Remarking that the Will being a testamentary document did not find a place u/s 17 of the Registration Act, the Court observed that registration of a Will is only an additional or attending circumstance in proving it with the rebuttable presumption available under Section 114(e) of the Indian Evidence Act.
To adjudicate with regards to appellant's contention that there was no pleading disputing exhibit P4, the bench relied on Bacchaj Nahar v. Nilima Mandal (2008) 17 SCC 491 and observed that,
"A relief can only be on the basis of the pleadings alone. Evidence is also to be based on such pleadings. The only exception would be when the parties know each other's case very well and such a pleading is implicit in an issue. Additionally, a court can take judicial note of a fact when it is so apparent on the face of the record."
The bench in the judgement authored by Justice MM Sundresh also observed that though the first appellate court is the final court of fact and law, it has to fall in line with the scope and ambit of Section 96 of the Code.
"The first appellate court while exercising power under Section 96 can re-do the exercise of the trial court. However, such power is expected to be exercised with caution. The reason being, the trial court alone has the pleasure of seeing the demeanour of the witness. Therefore, it has got its own advantage in assessing the statement of the witnesses which may not be available to the appellate court. In exercising such a power, the appellate court has to keep in mind the views of the trial court. If it finds that the trial court is wrong, its decision should be on the reasoning given. A mere substitution of views, without discussing the findings of the trial court, by the appellate court is not permissible. If two views are possible, it would only be appropriate to go with the view expressed by the trial court. While adopting reasoning in support of its findings, the appellate court is not expected to go on moral grounds alone," bench noted.
The bench took note of the fact that the appellant complied with the mandate of Section 63 of the Indian Succession Act along with Section 68 of the Indian Evidence Act and that appellant's siblings being present at the time of execution of the registered will did not raise any demur.
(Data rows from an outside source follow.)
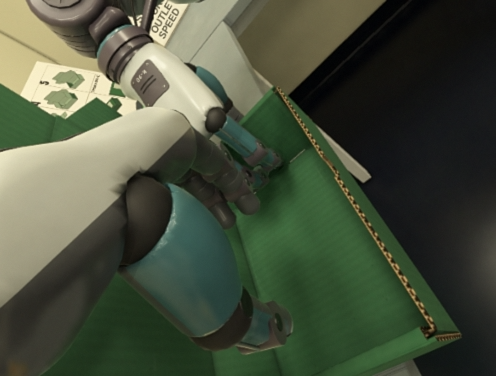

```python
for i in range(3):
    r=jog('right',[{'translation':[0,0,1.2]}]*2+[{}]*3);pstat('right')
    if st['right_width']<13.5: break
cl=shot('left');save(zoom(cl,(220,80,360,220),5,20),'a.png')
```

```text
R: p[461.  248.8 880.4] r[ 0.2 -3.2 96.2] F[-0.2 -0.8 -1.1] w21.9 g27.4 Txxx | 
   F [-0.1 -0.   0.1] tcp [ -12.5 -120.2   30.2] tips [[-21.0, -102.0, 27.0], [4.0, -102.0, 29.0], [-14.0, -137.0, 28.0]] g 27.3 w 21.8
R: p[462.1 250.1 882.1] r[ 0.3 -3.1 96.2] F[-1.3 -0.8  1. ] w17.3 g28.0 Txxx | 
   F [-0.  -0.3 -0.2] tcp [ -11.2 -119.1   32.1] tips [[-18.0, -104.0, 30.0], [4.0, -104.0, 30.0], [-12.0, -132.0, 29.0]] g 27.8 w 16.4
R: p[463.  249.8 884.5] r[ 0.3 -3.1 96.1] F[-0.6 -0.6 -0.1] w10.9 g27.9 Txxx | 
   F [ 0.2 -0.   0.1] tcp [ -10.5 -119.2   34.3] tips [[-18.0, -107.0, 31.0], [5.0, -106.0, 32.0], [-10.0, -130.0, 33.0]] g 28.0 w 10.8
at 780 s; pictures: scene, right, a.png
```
"Both the Courts found that Exhibit D1 is a forged and fabricated document. The alleged mortgage in favour of Respondent No.1 has not been proved. The Appellate Court, in our considered view, has unnecessarily created a suspicion when there is none. The Respondents have not denied the factum of the execution of Exhibit P4. The very fact that they made reliance upon Exhibit D1, which took note of Exhibit P4 as validly done, there is no need for any suspicion on the part of the High Court. That too, when the Trial Court did not find any. Such a suspicion, as stated earlier, did not arise from either of the siblings of the Appellant who would otherwise be entitled to a share in the Suit Property. Their exclusion will not enure to the benefit of the Defendants who are bound by the recitals under Exhibit D1 and averments made in their written statement," the Top Court observed to allow the appeal and set aside High Court's judgement.